Stock-still on her wooden box, Clara could not keep from watching until the very end. She peered through the crack for a long time, until the two men had finished emptying Rosa out, injecting her veins with liquid, and bathing her inside and out with aromatic vinegar and essence of lavender. She stood there until they had filled her with mortician's paste and sewn her up with a curved upholsterer's needle. She stayed until Dr. Cuevas rinsed his hands in the sink and dried his tears, while the other one cleaned up the blood and the viscera. She stayed until the doctor left, putting on his black jacket with a gesture of infinite sadness. She stayed until the young man she had never seen before kissed Rosa on the lips, the neck, the breasts, and between her legs; until he wiped her with a sponge, dressed her in her embroidered nightgown, and, panting, rearranged her hair. She stayed until Nana and Dr. Cuevas came and dressed Rosa in her white gown and put on her hair the crown of orange blossoms that they'd kept wrapped in tissue paper for her wedding day. She stayed until the assistant took her in his arms with the same tenderness with which he would have picked her up and carried her across the threshold of his house if she had been his bride. She could not move until the first lights of dawn appeared. Only then did she slide back into her bed, feeling within her the silence of the entire world. Silence filled her utterly. She did not speak again until nine years later, when she opened her mouth to announce that she was planning to be married.'
The House of Spirits
(Page 53-54)
Have you ever read something that is so distant to your own existence but somehow feels the most familiar of all?
It's a rare feeling.
One i've only experienced with the unparalleled tales of Angela Carter, Louis de Bernières and Norman MacLean.

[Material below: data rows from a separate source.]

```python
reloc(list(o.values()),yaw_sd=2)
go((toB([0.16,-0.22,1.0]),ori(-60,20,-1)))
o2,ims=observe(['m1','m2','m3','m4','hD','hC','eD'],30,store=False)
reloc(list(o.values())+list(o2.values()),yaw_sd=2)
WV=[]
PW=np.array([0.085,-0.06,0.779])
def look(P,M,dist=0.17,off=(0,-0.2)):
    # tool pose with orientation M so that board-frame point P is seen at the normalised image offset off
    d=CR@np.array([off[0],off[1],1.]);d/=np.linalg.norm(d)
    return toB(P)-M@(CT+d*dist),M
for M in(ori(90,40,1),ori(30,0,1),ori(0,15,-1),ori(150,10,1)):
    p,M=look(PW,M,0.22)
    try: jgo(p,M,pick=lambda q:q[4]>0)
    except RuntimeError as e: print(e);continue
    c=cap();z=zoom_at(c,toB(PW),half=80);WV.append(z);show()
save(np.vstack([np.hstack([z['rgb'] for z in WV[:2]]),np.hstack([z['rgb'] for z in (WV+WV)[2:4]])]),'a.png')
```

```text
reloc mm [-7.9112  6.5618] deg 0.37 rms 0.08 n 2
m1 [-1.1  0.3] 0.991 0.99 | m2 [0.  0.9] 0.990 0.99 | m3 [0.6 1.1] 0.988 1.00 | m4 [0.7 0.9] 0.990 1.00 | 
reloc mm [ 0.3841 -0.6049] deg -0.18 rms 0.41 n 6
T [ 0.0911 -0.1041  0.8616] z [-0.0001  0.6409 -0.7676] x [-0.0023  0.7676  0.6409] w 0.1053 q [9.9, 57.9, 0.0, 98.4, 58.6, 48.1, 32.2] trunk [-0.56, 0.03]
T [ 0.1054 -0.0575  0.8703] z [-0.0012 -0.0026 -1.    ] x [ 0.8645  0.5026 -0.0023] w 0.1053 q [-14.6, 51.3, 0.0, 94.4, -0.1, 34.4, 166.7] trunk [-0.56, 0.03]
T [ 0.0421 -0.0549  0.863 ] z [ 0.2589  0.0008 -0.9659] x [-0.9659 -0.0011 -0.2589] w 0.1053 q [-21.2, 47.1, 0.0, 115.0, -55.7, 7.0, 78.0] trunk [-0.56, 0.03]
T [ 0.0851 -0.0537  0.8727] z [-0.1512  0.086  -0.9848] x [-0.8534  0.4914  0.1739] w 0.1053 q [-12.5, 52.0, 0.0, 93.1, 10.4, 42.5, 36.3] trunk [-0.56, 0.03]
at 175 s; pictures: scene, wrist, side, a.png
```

I'm sure there are others but these are the ones that made me feel nostalgic for places i've never been.
People i've never met.
And emotions i will more than likely never feel.
Except from within the pages of their books.
Pages that now feel like a second skin.
And i can now add Isabel Allende to the list, as the world and its inhabitants she created, revived even, in The House of Spirits is something i hope to never forget and revisit time and time again.
I'm such a sucker for Magic Realism.
Especially when set in the rich and often phantasmagoric landscape of Southern America.